To create the sculpture she worked with CJ Morkel, an artist, welder and worker of steel with whom she studied fine arts at Wits. “It was interesting to see the unfolding story as the sculptures got built; from the small clay sculptures to paper maquettes to steel works. The message and impact seemed to evolve over time. Sculpture is slow, so different from painting which feels like instant gratification in comparison and it is hard to communicate the hundreds of hours that were put into these works,” says Stewart.
Working the steel to bring out the underlying beauty was hard work. The raw steel plates were welded into three-dimensions, graunched with an angle grinder, ground down with a sander, then sand-blasted smooth, patinaed with ungodly chemicals and finally sealed with auto varnish. The resulting three works all stand together, having the same conceptual base – how to build yourself up when things go wrong, to seek the good message amongst the bad news and to strive for positivity when the world is down.

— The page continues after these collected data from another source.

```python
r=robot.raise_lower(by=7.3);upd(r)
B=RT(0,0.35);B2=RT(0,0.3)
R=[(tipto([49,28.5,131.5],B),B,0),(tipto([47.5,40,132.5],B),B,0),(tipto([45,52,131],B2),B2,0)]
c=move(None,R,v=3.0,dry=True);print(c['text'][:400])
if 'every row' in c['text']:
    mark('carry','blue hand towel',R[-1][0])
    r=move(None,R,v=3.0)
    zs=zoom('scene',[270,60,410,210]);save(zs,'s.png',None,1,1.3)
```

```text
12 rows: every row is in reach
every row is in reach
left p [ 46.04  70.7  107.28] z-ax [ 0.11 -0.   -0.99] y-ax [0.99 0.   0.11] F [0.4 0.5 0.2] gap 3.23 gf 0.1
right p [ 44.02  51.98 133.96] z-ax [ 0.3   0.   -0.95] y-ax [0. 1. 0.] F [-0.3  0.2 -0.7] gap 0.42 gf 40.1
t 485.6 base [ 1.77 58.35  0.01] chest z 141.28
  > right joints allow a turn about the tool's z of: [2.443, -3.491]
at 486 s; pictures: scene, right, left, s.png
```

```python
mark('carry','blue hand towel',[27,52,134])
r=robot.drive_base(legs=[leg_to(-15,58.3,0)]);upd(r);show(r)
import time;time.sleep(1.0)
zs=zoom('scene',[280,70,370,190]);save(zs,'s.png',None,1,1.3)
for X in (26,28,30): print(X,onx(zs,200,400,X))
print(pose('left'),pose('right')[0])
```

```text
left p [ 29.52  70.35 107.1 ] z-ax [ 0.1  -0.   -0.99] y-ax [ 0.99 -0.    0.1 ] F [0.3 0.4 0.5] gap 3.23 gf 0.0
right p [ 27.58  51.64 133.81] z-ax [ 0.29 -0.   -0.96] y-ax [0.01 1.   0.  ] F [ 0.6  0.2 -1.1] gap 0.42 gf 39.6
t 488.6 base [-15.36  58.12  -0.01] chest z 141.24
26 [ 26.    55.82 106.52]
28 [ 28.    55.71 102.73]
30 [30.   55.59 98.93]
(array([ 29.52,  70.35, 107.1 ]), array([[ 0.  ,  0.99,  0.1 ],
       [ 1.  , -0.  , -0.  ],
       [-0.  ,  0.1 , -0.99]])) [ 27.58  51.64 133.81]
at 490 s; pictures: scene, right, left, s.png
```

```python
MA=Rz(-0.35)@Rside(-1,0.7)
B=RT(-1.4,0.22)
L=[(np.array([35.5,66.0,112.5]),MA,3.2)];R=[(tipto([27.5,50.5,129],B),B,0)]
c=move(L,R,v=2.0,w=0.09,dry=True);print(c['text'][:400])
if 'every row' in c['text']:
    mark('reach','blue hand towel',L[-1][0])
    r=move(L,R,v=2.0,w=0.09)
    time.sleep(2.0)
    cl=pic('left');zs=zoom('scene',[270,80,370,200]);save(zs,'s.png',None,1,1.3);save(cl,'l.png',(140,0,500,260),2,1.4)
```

The painted works, framed in oak, combine abstract shapes and vibrant harmonious colours. Colour stimulates our brains and our imaginations and Karen says that she wants her works to inject life and vibrancy onto the walls of homes and working spaces. The shapes are like puzzles that we look at and try to work out in our own heads. The panels are suggestive and make you wonder whatever it is they make you wonder – she invites her audience to read their story into the works. This final collaborative act is what closes the conceptual circle – when the audience connects with a piece and reads into it something that is personal and intimate. This is the moment when the JOY PROJECT becomes real.
The exhibition opens on Thursday 5 June and a walkabout with the artist at the gallery will follow on Saturday 7 June at 11am. Everyone is welcome.